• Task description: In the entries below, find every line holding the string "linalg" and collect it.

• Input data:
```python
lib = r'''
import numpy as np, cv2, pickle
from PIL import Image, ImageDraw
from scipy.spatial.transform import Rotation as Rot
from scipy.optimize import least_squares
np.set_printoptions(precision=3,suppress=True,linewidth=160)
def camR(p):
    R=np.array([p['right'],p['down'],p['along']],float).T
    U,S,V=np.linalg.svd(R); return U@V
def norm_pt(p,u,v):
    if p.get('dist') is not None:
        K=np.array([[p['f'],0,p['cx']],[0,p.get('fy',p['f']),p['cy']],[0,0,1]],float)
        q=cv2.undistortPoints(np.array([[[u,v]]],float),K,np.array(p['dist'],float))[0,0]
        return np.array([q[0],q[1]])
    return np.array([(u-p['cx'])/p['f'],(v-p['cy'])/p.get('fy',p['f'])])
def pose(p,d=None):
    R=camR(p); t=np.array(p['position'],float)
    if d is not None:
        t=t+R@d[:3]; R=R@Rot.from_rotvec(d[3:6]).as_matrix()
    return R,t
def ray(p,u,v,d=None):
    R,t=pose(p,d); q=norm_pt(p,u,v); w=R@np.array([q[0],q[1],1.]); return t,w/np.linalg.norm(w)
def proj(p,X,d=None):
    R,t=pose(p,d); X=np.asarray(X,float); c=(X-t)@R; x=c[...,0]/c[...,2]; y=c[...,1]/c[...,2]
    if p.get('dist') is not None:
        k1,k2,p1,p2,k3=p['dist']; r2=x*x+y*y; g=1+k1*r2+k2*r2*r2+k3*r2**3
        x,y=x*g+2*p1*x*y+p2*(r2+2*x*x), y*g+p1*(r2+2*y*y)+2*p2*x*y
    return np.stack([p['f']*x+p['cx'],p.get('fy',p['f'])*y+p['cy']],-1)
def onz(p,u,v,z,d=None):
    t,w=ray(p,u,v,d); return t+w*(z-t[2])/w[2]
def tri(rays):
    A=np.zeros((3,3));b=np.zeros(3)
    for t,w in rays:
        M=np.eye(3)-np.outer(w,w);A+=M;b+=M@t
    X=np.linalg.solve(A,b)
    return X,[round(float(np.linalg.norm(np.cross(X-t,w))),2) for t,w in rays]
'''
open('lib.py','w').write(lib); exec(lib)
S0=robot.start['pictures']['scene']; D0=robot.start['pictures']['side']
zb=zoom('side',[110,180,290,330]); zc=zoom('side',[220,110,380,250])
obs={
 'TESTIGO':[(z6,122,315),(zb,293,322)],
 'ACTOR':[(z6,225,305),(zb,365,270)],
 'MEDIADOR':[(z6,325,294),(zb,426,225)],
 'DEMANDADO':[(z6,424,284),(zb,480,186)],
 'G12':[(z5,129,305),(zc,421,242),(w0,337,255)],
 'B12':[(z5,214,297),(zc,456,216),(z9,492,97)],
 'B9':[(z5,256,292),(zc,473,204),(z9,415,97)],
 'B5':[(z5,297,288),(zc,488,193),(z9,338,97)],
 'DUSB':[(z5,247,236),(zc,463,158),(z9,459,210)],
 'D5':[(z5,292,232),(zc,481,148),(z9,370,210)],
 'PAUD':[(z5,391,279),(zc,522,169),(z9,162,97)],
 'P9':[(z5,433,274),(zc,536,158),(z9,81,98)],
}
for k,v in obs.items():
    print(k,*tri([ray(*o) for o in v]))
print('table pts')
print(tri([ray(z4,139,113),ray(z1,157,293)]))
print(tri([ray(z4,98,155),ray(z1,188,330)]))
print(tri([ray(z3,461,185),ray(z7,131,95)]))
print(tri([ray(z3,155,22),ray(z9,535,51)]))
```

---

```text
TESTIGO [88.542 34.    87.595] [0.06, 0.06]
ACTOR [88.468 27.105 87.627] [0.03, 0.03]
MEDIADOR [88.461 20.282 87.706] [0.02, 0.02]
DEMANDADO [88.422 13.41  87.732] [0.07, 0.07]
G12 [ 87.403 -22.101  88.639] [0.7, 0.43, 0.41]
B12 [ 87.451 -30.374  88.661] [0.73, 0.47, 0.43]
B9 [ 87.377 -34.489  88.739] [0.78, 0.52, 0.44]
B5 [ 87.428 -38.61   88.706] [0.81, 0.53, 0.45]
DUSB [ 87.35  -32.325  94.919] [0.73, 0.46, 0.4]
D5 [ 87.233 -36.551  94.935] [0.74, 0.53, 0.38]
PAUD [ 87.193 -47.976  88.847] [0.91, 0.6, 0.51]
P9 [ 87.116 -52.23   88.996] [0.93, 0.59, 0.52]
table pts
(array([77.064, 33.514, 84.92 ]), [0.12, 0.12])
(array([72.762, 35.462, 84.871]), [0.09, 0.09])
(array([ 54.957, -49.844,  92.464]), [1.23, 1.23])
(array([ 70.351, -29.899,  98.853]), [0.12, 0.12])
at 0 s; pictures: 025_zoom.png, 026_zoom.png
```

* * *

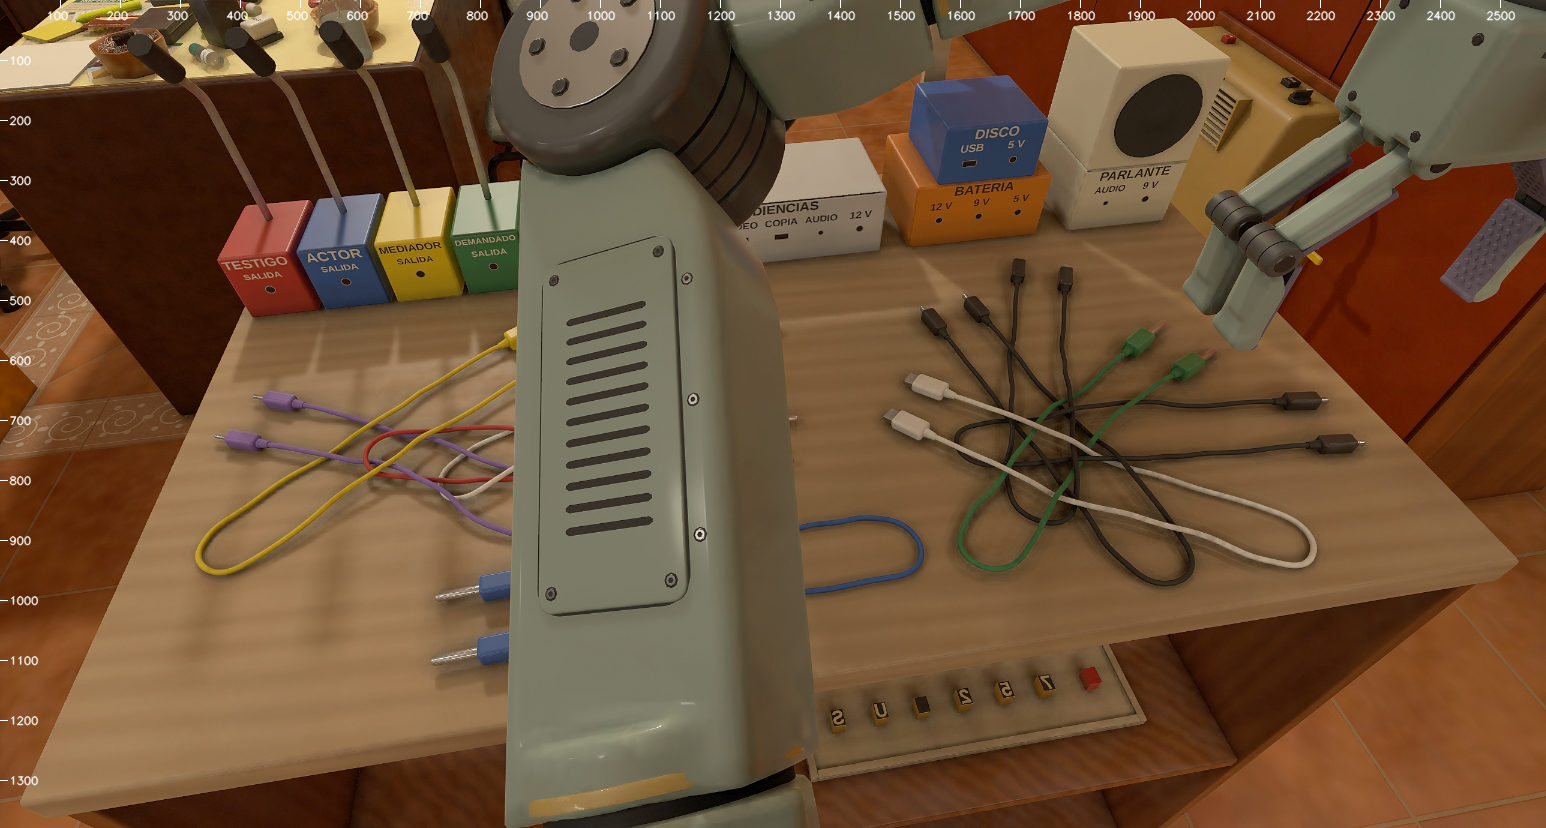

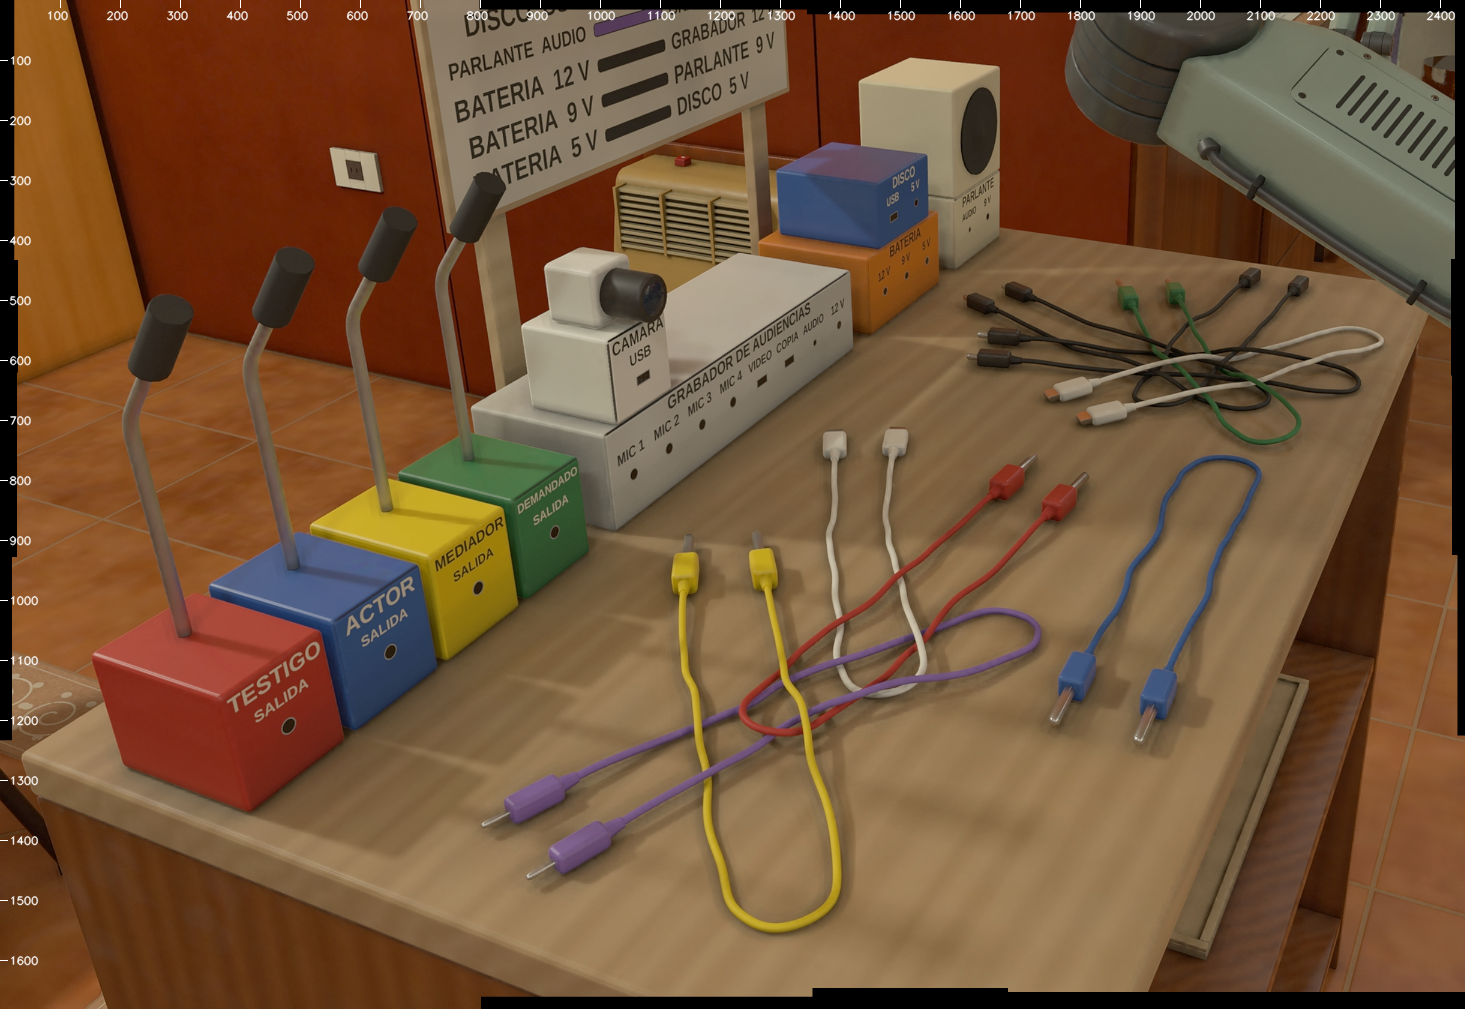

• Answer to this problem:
    U,S,V=np.linalg.svd(R); return U@V
    R,t=pose(p,d); q=norm_pt(p,u,v); w=R@np.array([q[0],q[1],1.]); return t,w/np.linalg.norm(w)
    X=np.linalg.solve(A,b)
    return X,[round(float(np.linalg.norm(np.cross(X-t,w))),2) for t,w in rays]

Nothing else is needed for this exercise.